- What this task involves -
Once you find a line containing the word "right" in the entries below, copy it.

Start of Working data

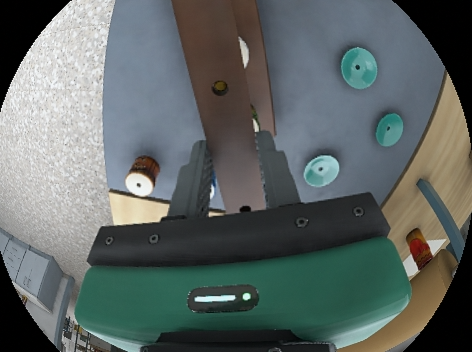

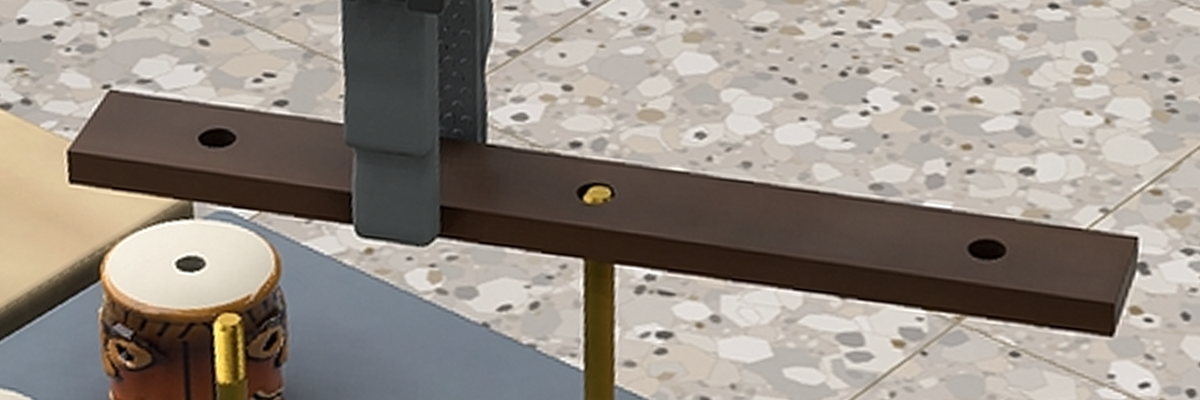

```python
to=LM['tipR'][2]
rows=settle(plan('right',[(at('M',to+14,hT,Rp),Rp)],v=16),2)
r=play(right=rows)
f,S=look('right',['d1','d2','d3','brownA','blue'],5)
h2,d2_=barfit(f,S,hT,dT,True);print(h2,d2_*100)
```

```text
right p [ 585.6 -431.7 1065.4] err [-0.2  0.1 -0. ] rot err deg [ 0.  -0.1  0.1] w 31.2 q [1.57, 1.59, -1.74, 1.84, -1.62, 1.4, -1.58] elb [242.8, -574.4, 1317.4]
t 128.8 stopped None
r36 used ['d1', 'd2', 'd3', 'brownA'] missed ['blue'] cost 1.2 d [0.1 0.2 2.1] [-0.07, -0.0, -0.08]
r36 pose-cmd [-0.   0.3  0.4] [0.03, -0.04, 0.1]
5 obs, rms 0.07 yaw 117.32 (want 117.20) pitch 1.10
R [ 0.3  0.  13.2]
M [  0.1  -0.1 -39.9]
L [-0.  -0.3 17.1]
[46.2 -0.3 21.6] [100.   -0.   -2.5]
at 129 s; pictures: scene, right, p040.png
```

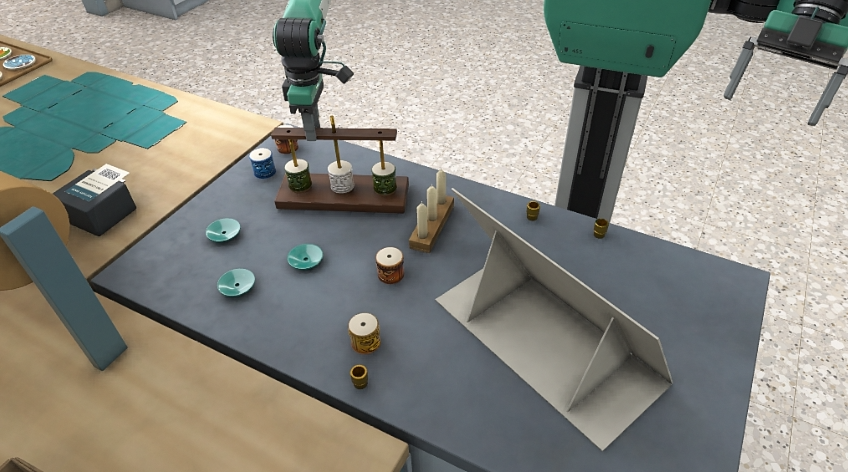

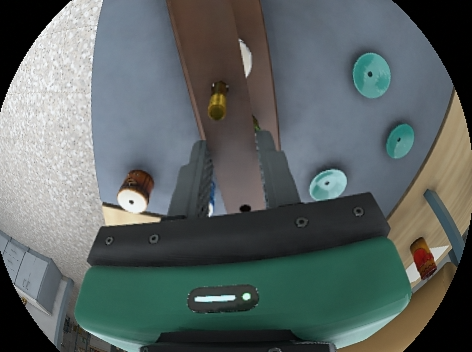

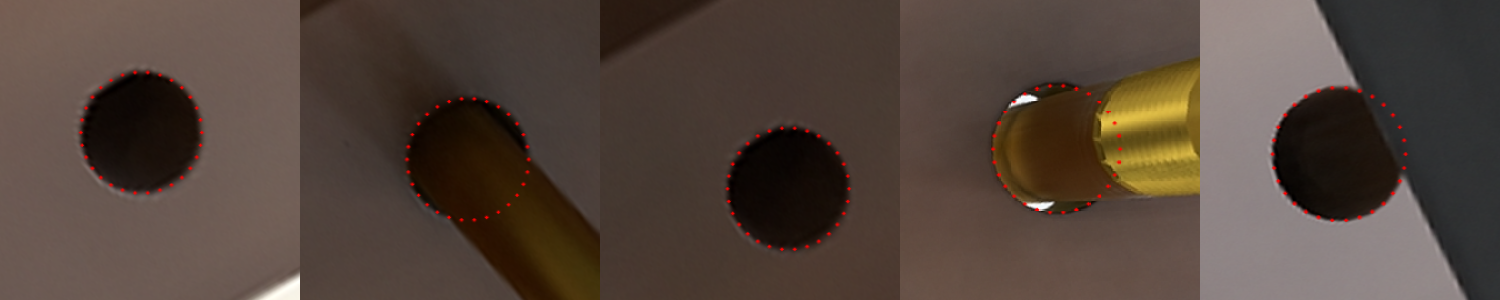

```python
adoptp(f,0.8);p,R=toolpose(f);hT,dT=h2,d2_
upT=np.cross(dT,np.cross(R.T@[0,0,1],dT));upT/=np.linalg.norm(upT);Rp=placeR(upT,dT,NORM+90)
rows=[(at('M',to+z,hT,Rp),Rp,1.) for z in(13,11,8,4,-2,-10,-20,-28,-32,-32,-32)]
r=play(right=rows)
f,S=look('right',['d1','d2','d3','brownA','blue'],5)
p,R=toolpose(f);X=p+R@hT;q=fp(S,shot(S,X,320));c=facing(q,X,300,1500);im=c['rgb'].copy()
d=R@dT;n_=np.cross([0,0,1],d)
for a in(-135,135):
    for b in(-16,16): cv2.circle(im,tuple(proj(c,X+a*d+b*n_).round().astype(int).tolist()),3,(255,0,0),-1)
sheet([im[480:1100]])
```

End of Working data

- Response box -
rows=settle(plan('right',[(at('M',to+14,hT,Rp),Rp)],v=16),2)
r=play(right=rows)
f,S=look('right',['d1','d2','d3','brownA','blue'],5)
right p [ 585.6 -431.7 1065.4] err [-0.2  0.1 -0. ] rot err deg [ 0.  -0.1  0.1] w 31.2 q [1.57, 1.59, -1.74, 1.84, -1.62, 1.4, -1.58] elb [242.8, -574.4, 1317.4]
at 129 s; pictures: scene, right, p040.png
r=play(right=rows)
f,S=look('right',['d1','d2','d3','brownA','blue'],5)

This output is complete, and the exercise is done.